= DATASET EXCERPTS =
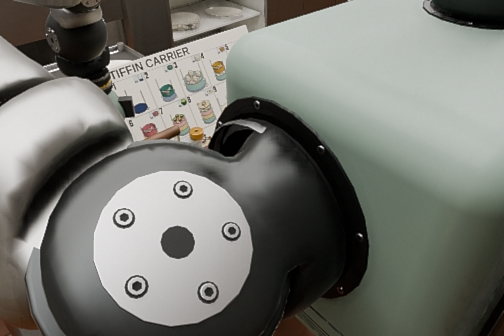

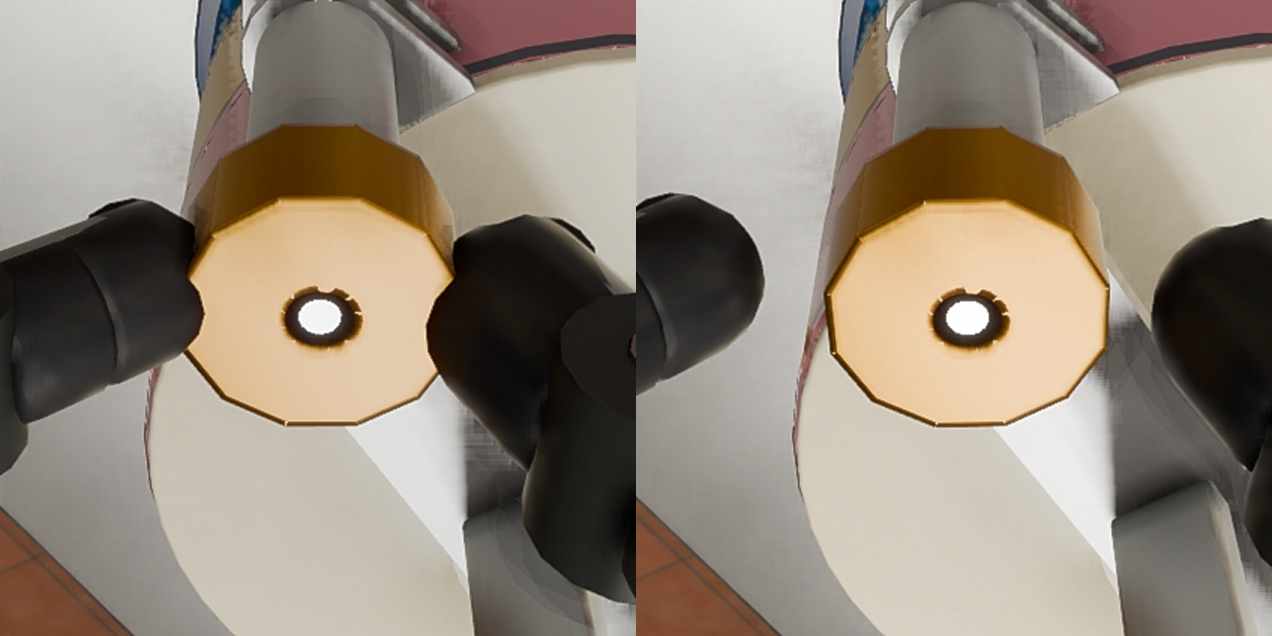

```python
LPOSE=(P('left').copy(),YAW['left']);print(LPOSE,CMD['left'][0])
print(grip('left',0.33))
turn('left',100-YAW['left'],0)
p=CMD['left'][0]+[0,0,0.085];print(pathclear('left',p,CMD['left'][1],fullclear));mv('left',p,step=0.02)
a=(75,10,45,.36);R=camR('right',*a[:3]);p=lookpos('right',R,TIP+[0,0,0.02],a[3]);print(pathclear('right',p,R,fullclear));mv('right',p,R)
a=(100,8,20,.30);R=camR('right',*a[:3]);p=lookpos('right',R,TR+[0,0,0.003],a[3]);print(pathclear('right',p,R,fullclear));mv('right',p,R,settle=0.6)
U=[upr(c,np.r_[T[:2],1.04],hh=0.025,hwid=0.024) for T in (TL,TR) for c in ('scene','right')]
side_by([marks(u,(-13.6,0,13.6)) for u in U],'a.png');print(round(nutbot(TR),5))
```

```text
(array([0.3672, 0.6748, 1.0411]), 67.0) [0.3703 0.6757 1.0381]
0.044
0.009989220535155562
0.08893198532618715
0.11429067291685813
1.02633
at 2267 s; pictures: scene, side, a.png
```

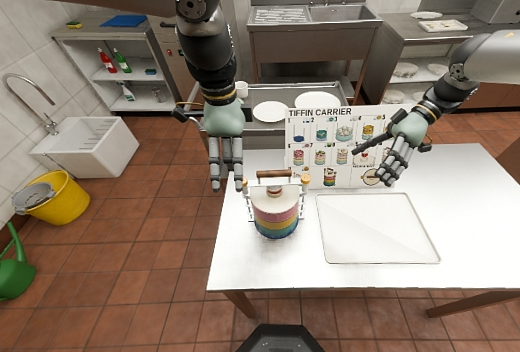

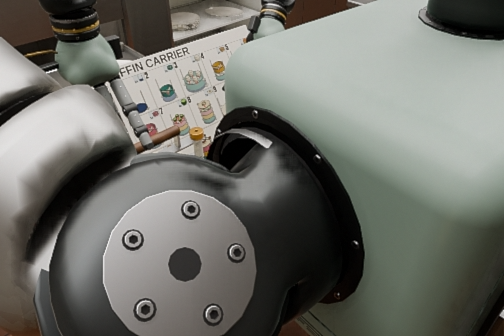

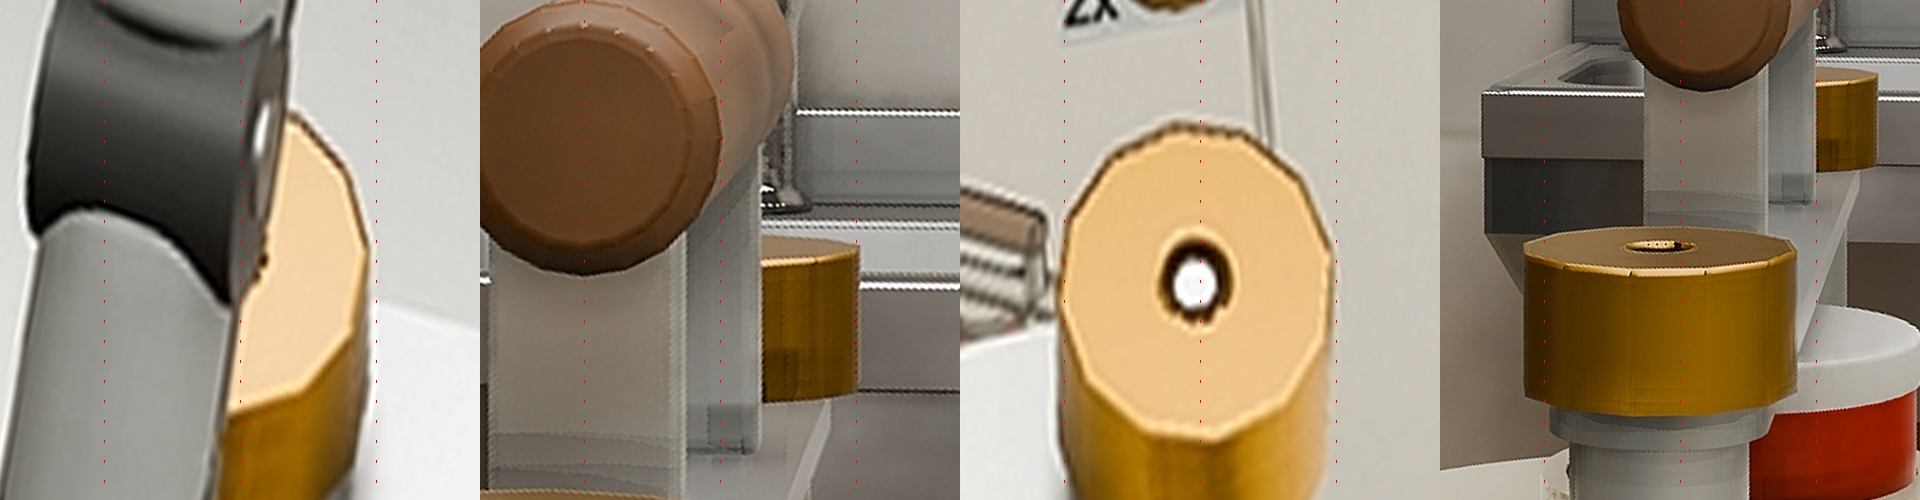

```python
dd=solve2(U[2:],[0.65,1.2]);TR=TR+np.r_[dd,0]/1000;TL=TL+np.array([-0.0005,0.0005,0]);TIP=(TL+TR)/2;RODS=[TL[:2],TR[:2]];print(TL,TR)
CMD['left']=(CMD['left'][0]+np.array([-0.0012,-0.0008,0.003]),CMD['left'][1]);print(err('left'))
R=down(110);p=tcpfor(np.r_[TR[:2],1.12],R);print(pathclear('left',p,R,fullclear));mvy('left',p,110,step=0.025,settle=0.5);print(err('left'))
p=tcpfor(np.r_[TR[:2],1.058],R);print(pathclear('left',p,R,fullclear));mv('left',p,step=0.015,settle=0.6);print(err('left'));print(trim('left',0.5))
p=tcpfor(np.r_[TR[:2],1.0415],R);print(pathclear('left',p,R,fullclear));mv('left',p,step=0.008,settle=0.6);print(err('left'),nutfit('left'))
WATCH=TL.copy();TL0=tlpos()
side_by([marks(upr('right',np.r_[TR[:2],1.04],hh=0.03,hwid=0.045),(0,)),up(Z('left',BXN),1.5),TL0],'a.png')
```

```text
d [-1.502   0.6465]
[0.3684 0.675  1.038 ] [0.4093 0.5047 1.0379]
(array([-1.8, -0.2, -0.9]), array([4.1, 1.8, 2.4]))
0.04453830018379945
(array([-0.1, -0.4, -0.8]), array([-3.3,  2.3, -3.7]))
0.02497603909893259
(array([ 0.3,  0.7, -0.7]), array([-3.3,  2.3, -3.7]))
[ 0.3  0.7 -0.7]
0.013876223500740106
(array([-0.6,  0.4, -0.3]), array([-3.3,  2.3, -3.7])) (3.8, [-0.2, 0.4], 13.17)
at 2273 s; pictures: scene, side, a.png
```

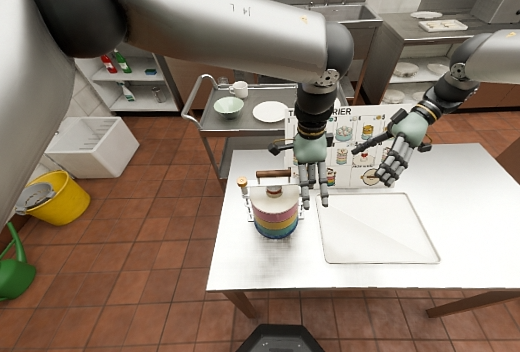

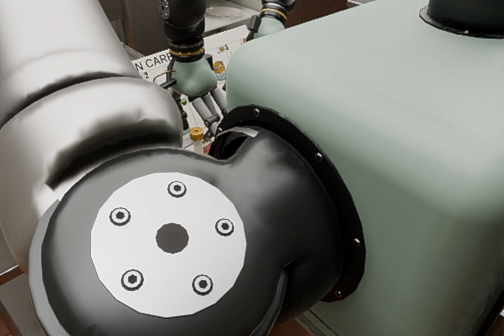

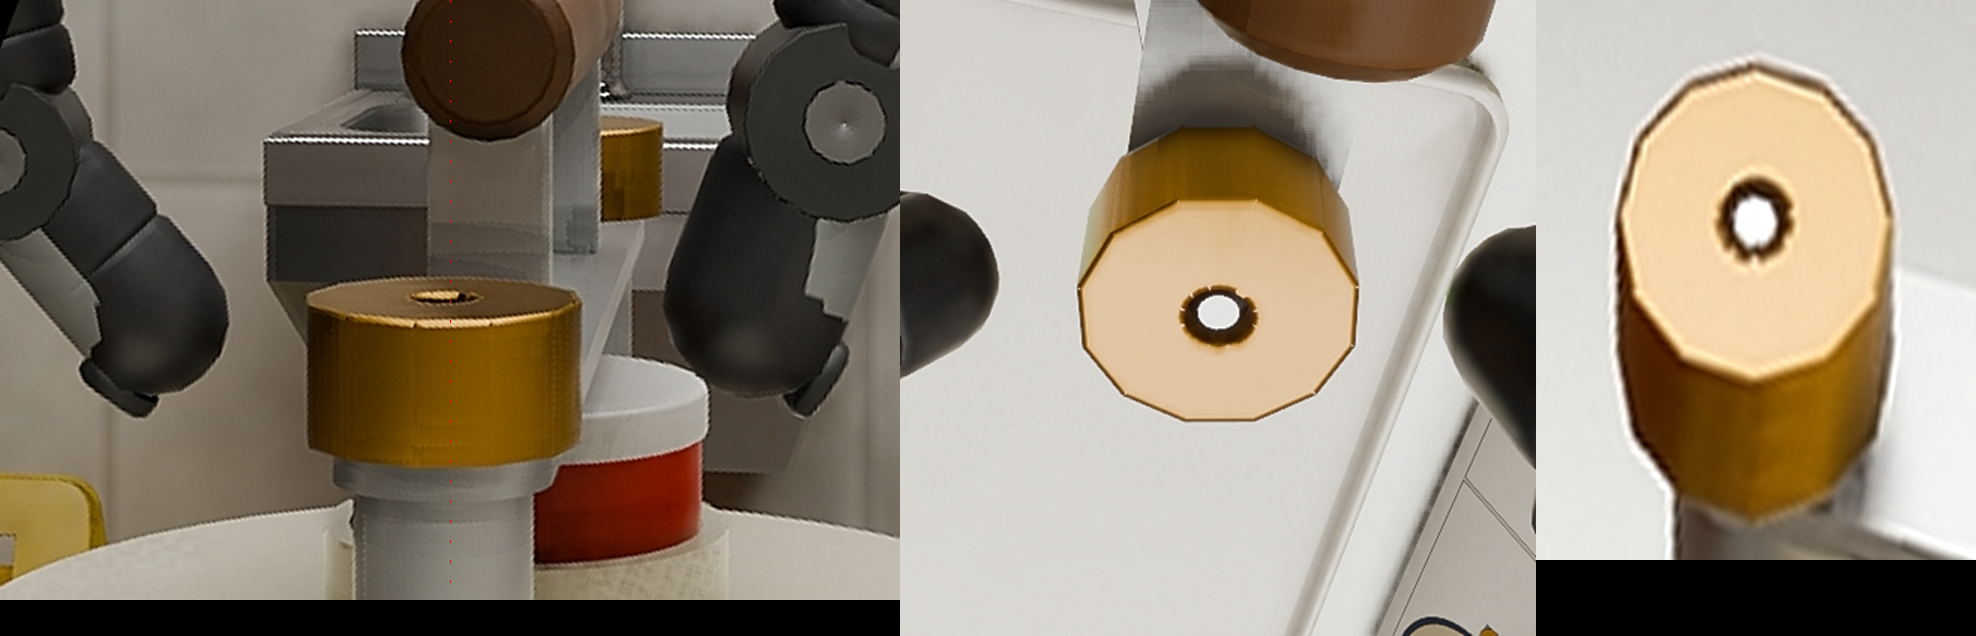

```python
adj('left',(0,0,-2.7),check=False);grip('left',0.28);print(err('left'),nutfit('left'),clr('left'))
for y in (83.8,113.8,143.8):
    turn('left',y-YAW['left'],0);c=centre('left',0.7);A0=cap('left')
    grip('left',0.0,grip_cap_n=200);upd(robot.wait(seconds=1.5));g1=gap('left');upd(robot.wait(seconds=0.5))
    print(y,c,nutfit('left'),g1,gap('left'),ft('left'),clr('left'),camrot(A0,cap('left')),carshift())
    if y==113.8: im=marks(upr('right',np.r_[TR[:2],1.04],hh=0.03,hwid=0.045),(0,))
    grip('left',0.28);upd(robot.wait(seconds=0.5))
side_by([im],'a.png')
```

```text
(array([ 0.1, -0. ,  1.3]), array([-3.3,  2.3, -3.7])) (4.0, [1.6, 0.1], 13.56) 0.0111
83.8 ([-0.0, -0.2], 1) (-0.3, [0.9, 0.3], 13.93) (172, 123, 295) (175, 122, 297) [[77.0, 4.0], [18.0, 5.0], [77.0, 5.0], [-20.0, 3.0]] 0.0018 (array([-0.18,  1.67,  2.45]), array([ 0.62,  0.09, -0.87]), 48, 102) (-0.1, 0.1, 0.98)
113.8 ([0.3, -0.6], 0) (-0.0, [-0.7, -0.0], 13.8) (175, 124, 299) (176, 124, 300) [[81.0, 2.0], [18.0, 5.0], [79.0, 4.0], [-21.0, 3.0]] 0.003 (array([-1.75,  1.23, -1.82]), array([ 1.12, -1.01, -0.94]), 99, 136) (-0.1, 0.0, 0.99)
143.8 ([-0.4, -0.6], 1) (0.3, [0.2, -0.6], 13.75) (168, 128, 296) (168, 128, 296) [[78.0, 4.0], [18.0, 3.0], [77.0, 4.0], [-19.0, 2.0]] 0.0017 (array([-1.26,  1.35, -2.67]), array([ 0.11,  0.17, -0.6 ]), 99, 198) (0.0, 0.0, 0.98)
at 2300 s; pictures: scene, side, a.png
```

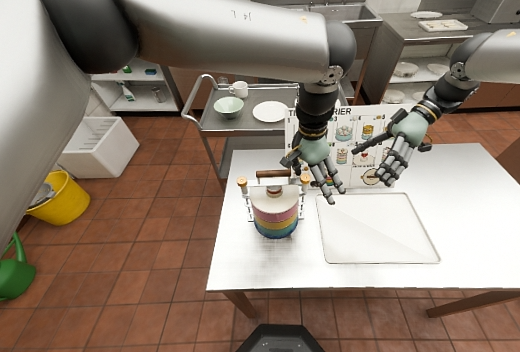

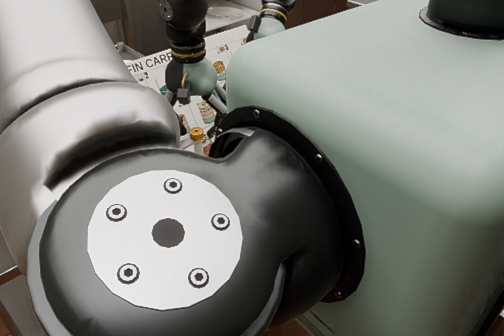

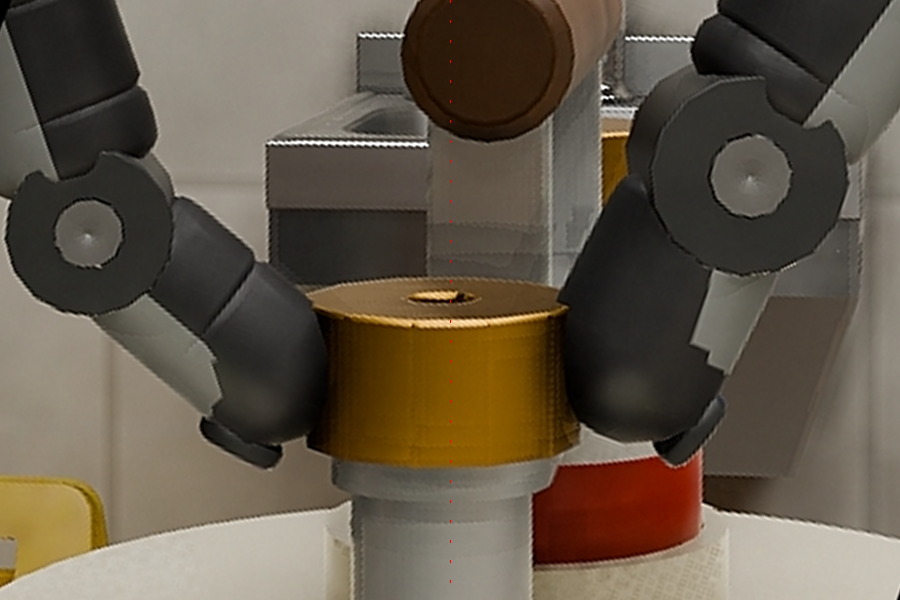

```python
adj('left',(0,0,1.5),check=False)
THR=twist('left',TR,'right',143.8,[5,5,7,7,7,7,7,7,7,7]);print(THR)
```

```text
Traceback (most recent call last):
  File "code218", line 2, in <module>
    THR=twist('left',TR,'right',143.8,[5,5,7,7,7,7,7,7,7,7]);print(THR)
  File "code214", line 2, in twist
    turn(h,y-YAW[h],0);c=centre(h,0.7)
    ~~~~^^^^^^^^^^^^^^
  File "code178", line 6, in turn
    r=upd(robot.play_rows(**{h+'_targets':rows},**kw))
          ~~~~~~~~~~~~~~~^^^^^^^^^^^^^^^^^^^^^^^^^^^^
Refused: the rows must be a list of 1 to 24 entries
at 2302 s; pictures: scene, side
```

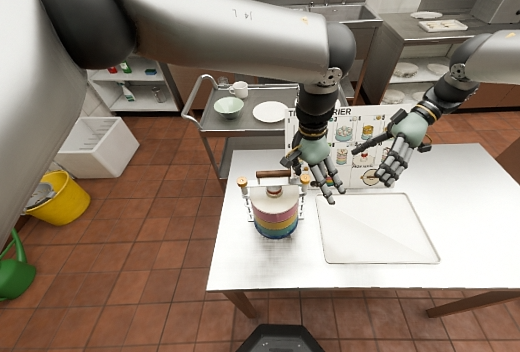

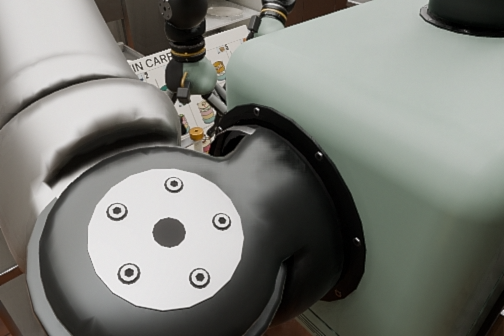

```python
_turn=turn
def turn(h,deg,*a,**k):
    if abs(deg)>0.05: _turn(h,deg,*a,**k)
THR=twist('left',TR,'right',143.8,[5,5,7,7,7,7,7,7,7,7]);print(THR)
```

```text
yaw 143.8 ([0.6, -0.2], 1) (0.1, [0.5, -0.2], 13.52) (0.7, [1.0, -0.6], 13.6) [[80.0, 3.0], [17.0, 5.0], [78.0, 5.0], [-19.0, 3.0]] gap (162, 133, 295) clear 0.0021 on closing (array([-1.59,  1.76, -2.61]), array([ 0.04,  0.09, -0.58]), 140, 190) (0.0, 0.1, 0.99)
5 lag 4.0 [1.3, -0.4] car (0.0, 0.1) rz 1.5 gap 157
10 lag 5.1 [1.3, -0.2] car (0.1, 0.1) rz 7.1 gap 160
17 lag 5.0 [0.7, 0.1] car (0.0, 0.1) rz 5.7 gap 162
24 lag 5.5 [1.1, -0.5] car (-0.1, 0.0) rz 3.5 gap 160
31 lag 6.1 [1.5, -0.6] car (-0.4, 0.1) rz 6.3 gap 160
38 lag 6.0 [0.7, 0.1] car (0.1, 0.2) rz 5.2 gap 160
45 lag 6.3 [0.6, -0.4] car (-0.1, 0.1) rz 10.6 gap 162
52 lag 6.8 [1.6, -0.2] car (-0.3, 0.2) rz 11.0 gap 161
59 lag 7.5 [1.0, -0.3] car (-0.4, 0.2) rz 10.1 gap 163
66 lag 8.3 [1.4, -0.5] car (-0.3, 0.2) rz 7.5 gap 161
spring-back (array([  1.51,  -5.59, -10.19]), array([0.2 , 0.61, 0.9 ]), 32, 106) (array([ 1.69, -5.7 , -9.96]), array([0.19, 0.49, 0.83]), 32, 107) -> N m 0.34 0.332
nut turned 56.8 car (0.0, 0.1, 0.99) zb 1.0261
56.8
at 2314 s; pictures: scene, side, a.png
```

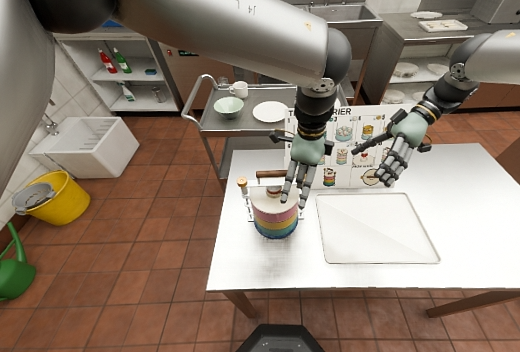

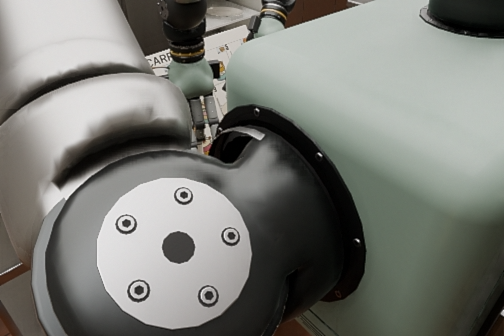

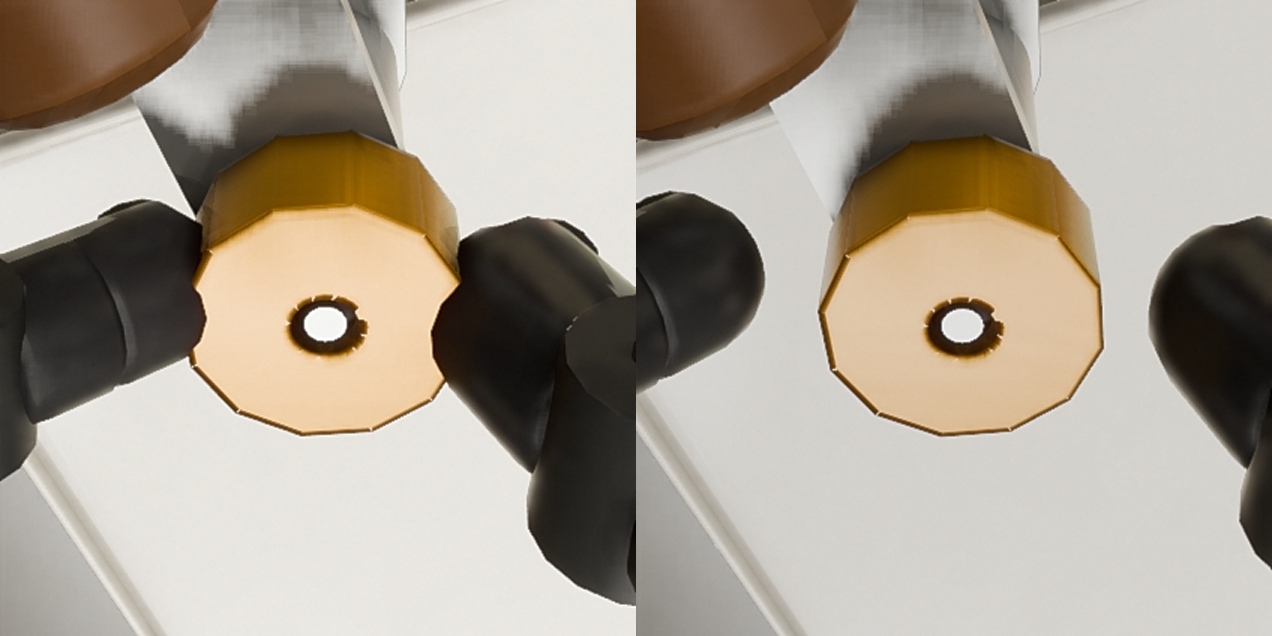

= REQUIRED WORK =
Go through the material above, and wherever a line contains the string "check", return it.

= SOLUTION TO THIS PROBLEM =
adj('left',(0,0,-2.7),check=False);grip('left',0.28);print(err('left'),nutfit('left'),clr('left'))
adj('left',(0,0,1.5),check=False)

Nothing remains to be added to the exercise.